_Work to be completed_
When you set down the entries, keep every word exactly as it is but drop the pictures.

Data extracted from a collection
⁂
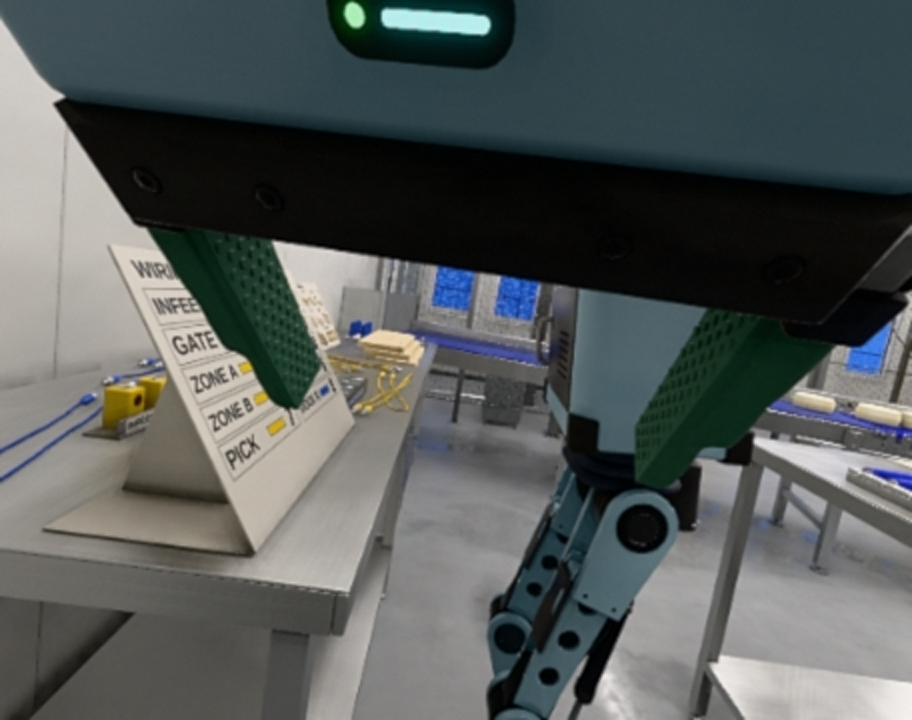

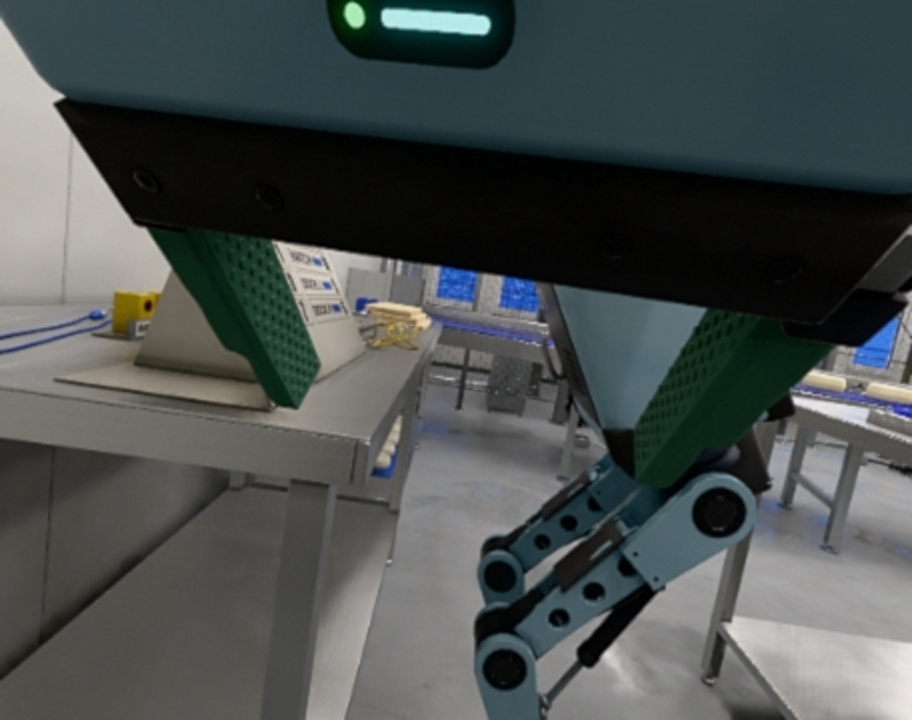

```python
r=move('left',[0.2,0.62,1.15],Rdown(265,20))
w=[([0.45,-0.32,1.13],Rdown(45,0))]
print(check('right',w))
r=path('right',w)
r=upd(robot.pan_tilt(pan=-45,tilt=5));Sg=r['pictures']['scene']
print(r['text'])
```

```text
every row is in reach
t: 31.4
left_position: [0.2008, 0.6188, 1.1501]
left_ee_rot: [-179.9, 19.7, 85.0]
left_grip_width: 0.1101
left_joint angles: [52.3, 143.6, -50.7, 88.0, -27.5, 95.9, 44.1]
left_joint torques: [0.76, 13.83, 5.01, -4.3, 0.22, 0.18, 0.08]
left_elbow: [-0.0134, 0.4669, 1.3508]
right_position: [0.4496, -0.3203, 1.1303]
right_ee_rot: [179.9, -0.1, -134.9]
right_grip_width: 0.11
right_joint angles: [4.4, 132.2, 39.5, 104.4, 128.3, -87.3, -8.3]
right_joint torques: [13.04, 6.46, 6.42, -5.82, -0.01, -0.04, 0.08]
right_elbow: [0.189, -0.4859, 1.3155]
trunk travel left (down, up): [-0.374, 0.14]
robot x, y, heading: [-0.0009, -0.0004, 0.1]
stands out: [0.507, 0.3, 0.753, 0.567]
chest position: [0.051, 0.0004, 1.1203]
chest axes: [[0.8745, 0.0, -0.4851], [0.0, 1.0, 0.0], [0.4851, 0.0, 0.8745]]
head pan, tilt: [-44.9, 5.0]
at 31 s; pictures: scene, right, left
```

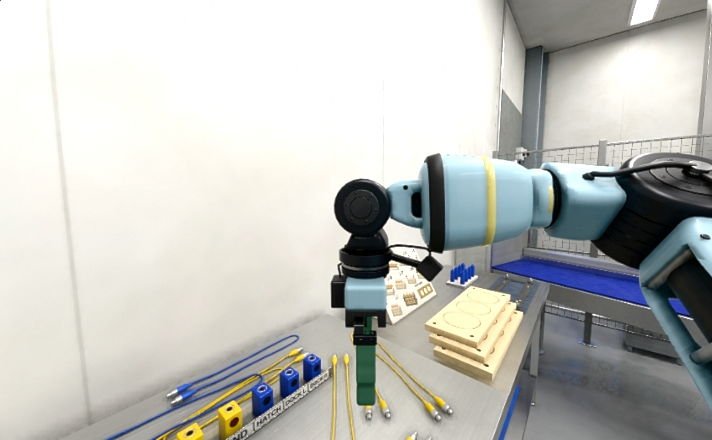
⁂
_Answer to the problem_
```python
r=move('left',[0.2,0.62,1.15],Rdown(265,20))
w=[([0.45,-0.32,1.13],Rdown(45,0))]
print(check('right',w))
r=path('right',w)
r=upd(robot.pan_tilt(pan=-45,tilt=5));Sg=r['pictures']['scene']
print(r['text'])
```

```text
every row is in reach
t: 31.4
left_position: [0.2008, 0.6188, 1.1501]
left_ee_rot: [-179.9, 19.7, 85.0]
left_grip_width: 0.1101
left_joint angles: [52.3, 143.6, -50.7, 88.0, -27.5, 95.9, 44.1]
left_joint torques: [0.76, 13.83, 5.01, -4.3, 0.22, 0.18, 0.08]
left_elbow: [-0.0134, 0.4669, 1.3508]
right_position: [0.4496, -0.3203, 1.1303]
right_ee_rot: [179.9, -0.1, -134.9]
right_grip_width: 0.11
right_joint angles: [4.4, 132.2, 39.5, 104.4, 128.3, -87.3, -8.3]
right_joint torques: [13.04, 6.46, 6.42, -5.82, -0.01, -0.04, 0.08]
right_elbow: [0.189, -0.4859, 1.3155]
trunk travel left (down, up): [-0.374, 0.14]
robot x, y, heading: [-0.0009, -0.0004, 0.1]
stands out: [0.507, 0.3, 0.753, 0.567]
chest position: [0.051, 0.0004, 1.1203]
chest axes: [[0.8745, 0.0, -0.4851], [0.0, 1.0, 0.0], [0.4851, 0.0, 0.8745]]
head pan, tilt: [-44.9, 5.0]
at 31 s; pictures: scene, right, left
```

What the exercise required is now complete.